[16], 11. Judges xvi. 29.

[16], 18. Matthew xxv. 21.

[17], 7. Quot homines tot sententiæ. Terence, Phormio, Act. 2, Sc. 3, 14.

[17], 12. Abbot Ording. In the dedication to Abbot Ording of the Liber de Infantia Sancti Eadmundi by Galfridus de Fontibus, Ording is said (Arnold, i. 93) to have been "watchful in attendance on the King from his boyhood." Apparently this King was Stephen (born about 1097), as Henry II., his successor, was not born until 1133. At that time Ording would have been on duty at Bury: for he was already Prior in 1136, when Anselm, then Abbot, was nominated for the Bishopric of London. Ording was appointed in 1138 Abbot in Anselm's place; but as the latter failed to get his nomination to the See of London confirmed by the Pope, he came back to Bury.
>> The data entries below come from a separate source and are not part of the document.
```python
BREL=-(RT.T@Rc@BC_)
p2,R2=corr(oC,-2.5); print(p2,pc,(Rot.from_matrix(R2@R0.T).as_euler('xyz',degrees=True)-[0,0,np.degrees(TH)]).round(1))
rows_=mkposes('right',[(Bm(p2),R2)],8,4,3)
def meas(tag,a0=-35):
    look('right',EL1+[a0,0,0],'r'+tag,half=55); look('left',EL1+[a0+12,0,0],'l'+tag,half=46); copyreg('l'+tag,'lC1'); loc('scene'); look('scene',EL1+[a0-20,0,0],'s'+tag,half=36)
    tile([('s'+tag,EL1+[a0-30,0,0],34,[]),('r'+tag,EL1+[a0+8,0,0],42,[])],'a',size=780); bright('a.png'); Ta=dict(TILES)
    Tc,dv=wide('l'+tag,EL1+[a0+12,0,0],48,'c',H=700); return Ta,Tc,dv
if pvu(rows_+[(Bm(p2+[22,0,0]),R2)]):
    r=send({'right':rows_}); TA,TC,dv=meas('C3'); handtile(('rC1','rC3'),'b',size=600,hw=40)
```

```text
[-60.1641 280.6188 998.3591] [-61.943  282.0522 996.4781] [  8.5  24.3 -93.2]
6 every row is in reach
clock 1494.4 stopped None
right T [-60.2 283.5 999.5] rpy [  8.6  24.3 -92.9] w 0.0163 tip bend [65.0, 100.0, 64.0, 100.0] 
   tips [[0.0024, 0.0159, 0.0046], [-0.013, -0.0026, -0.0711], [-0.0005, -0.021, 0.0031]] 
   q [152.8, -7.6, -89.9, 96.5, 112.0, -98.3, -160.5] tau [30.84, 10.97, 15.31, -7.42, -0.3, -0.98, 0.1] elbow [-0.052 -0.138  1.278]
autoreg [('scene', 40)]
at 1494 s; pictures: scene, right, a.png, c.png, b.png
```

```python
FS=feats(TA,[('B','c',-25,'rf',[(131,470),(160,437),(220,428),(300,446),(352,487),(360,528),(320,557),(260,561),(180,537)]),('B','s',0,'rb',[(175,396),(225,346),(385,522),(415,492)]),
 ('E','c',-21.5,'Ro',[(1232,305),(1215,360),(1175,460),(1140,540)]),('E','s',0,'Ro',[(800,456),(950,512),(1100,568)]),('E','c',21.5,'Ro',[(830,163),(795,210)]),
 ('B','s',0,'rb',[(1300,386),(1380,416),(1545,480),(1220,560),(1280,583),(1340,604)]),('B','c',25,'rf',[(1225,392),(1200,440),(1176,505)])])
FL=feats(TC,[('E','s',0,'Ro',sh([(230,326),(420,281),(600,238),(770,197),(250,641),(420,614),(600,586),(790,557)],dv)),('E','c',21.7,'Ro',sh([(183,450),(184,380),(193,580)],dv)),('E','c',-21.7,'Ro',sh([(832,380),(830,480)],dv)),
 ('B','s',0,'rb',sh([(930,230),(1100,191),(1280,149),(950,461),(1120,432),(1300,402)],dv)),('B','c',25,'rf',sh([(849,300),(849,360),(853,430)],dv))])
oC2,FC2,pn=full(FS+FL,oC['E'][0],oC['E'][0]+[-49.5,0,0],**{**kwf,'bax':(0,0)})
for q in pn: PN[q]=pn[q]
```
Ording therefore, "sive volens sive nolens" had to return to his duties as Prior; but when Anselm died in 1148, Ording was re-elected Abbot, and held office till he died in 1156. As to his place of burial, see note to p. 152, l. 5, on p. 247.

[17], 23. Matthew xvi. 19.

[18], 9. Barrators of Norfolk. Barrator==an incitor to lawsuits (from O. Fr. bareter, to deceive, cheat). The men of Norfolk were noted for their litigious propensities (cf. Tusser's rhyming autobiography: "Norfolk wiles, so full of guiles"). Fuller in his Worthies says: "Whereas pedibus ambulando is accounted but a vexatious suit in other countries, here (where men are said to study law as following the plough-tail) some would persuade us that they will enter an action for their neighbour's horse but looking over their hedge." An Act was passed in 1455 (33 Hen. VI. cap. 7) to check the litigiousness of "the City of Norwich, and the counties of Norfolk and Suffolk."

[18], 17. Acts xxvi. 24, 25.

[20], 13. 1 Corinthians xiii. 11.

[21], 4. Romans xvi. 5.

[21], 6. Blood-letting season (tempore minutionis). At stated times of the year there was a general blood-letting among the monks; and in the same Liber Albus in which Jocelin's chronicle appears is a set of Regulations De Minutis Sanguine (fol. 193). Amongst the servants in the infirmary of Bury Monastery was Minutor, cum garcione (id. fol. 44). The effects of the minutio were supposed to last three days, during which the monk did not go to matins.